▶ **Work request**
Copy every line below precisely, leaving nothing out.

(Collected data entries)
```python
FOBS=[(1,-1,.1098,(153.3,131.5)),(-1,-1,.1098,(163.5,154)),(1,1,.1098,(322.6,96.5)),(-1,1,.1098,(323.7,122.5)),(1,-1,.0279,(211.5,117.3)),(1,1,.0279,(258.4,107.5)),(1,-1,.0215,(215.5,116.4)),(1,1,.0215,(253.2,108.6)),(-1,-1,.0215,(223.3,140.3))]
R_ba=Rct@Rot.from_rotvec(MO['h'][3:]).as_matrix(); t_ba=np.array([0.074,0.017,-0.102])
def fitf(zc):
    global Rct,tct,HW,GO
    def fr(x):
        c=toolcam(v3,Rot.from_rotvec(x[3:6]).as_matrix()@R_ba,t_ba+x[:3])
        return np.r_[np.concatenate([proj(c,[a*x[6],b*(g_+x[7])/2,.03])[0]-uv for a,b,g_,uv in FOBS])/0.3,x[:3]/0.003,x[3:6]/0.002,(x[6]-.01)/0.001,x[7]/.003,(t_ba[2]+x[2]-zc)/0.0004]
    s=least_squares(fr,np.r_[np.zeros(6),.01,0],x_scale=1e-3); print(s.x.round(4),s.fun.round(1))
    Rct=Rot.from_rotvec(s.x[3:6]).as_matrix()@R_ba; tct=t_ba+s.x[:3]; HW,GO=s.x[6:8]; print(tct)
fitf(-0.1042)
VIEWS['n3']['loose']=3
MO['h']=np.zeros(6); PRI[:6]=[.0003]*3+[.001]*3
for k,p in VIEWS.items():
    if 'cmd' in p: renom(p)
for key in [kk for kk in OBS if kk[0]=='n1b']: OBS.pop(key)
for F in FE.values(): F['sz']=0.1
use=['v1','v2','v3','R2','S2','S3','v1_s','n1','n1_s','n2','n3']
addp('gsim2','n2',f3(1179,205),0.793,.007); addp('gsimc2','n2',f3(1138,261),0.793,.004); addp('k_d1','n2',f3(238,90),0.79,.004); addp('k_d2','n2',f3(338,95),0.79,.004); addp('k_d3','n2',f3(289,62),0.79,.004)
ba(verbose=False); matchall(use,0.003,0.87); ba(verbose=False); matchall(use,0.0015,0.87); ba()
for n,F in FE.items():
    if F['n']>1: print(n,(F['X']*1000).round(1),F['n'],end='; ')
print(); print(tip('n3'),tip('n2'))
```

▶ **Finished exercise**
```python
FOBS=[(1,-1,.1098,(153.3,131.5)),(-1,-1,.1098,(163.5,154)),(1,1,.1098,(322.6,96.5)),(-1,1,.1098,(323.7,122.5)),(1,-1,.0279,(211.5,117.3)),(1,1,.0279,(258.4,107.5)),(1,-1,.0215,(215.5,116.4)),(1,1,.0215,(253.2,108.6)),(-1,-1,.0215,(223.3,140.3))]
R_ba=Rct@Rot.from_rotvec(MO['h'][3:]).as_matrix(); t_ba=np.array([0.074,0.017,-0.102])
def fitf(zc):
    global Rct,tct,HW,GO
    def fr(x):
        c=toolcam(v3,Rot.from_rotvec(x[3:6]).as_matrix()@R_ba,t_ba+x[:3])
        return np.r_[np.concatenate([proj(c,[a*x[6],b*(g_+x[7])/2,.03])[0]-uv for a,b,g_,uv in FOBS])/0.3,x[:3]/0.003,x[3:6]/0.002,(x[6]-.01)/0.001,x[7]/.003,(t_ba[2]+x[2]-zc)/0.0004]
    s=least_squares(fr,np.r_[np.zeros(6),.01,0],x_scale=1e-3); print(s.x.round(4),s.fun.round(1))
    Rct=Rot.from_rotvec(s.x[3:6]).as_matrix()@R_ba; tct=t_ba+s.x[:3]; HW,GO=s.x[6:8]; print(tct)
fitf(-0.1042)
VIEWS['n3']['loose']=3
MO['h']=np.zeros(6); PRI[:6]=[.0003]*3+[.001]*3
for k,p in VIEWS.items():
    if 'cmd' in p: renom(p)
for key in [kk for kk in OBS if kk[0]=='n1b']: OBS.pop(key)
for F in FE.values(): F['sz']=0.1
use=['v1','v2','v3','R2','S2','S3','v1_s','n1','n1_s','n2','n3']
addp('gsim2','n2',f3(1179,205),0.793,.007); addp('gsimc2','n2',f3(1138,261),0.793,.004); addp('k_d1','n2',f3(238,90),0.79,.004); addp('k_d2','n2',f3(338,95),0.79,.004); addp('k_d3','n2',f3(289,62),0.79,.004)
ba(verbose=False); matchall(use,0.003,0.87); ba(verbose=False); matchall(use,0.0015,0.87); ba()
for n,F in FE.items():
    if F['n']>1: print(n,(F['X']*1000).round(1),F['n'],end='; ')
print(); print(tip('n3'),tip('n2'))
```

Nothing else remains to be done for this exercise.